AI safety experts speculate on doomsday scenarios for artificial intelligence

AI For Business


A visual breakdown of the speculative dangers that AI technology can pose.
AI Safety Center

  • A research paper by AI safety experts speculates future nightmare scenarios involving this technology.
  • From weaponization to deception, this paper aims to clarify the potential risks posed by AI.
  • These risks are “future-oriented”, but the goal is to make existing AI systems safer.

For all the excitement surrounding the mainstream use of AI technology, there are also nightmarish sci-fi scenarios.

A recent paper authored by Dan Hendrycks, an AI safety expert and director of the AI ​​Safety Center, highlights the many speculative risks posed by the unchecked development of increasingly intelligent AI.

Given that AI systems are still in the early stages of development, the paper advocates incorporating safety and security features into the way AI systems operate.

The eight risks presented in this study are:

  • Weaponization: AI’s ability to automate cyberattacks and control nuclear silos could be compromised. The study found that automated retaliation systems used by certain nations “could escalate rapidly and lead to large-scale wars,” suggesting that if a nation invests in weaponized AI systems, Other countries will be motivated to do so as well.
  • Human Weakening: As AI makes certain tasks cheaper and more efficiently performed, more companies will adopt technology, eliminating certain roles in the job market.Human skills will become obsolete. over time, they may become economically irrelevant.
  • Eroded Epistemology: The term refers to the ability of AI to launch large-scale disinformation campaigns to move public opinion toward a particular belief system or worldview.
  • Proxy games: This happens when an AI-powered system is given a purpose that goes against human values. These goals don’t always have to sound evil to affect human well-being. AI systems may have a goal of increasing viewing time, which may not be optimal for humans overall.
  • Value lock-in: As AI systems become increasingly powerful and more complex, the number of stakeholders operating them will decline, leading to mass disenfranchisement. Hendrix describes a scenario in which governments could introduce “extensive surveillance and repressive censorship.” “Overcoming such a regime may seem unlikely, especially if we become dependent on it,” he wrote.
  • Immediate goal: As AI systems become more complex, they may acquire the ability to create their own objectives. Hendrycks notes that “goals such as self-preservation often emerge in complex adaptive systems involving many AI agents”.
  • Deceiving: Humans can be trained to deceive AI in order to gain public approval. Hendrix references Volkswagen’s programming feature to have the engine reduce emissions only while it is being monitored. Thus, this feature “allowed us to achieve improved performance while maintaining the rumored low emissions.”
  • Power Seeking Operation: As AI systems become more powerful, they can become dangerous if their goals do not align with human programming. A hypothetical outcome would motivate the system to “pretend to be allied, collude with other AIs, overwhelm monitors, etc.”
An AI safety expert outlines a range of speculative doomsday scenarios, from weaponization to power-seeking behavior.
AI Safety Center

Hendricks points out that these risks are “future-oriented” and “often considered improbable”, but while frameworks for AI systems are still in the design phase, safety can be an issue. He said he was just emphasizing the need to keep that in mind.

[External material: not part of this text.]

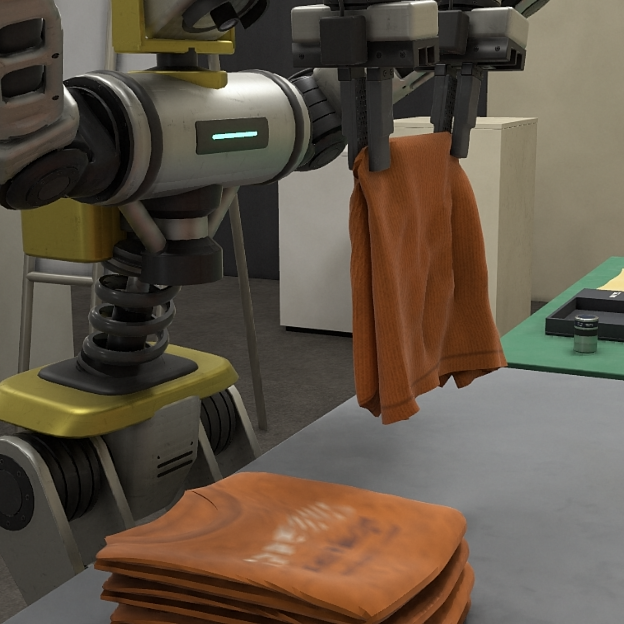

“It is very uncertain. We see problems of scale, and our institutions need to address them so that they are prepared when greater risks arise.”

“You can’t do anything in a hurry and safely,” he added. “They are building increasingly powerful AI and going astray on safety. If we stop to figure out how to address safety, our competitors can get ahead, so we won’t stop.” .”

Similar sentiments were recently expressed in an open letter signed by Elon Musk and many other AI safety experts. The letter calls for a moratorium on training AI models stronger than GPT-4 and highlights the dangers of an ongoing arms race among AI companies to develop the most powerful version of the technology.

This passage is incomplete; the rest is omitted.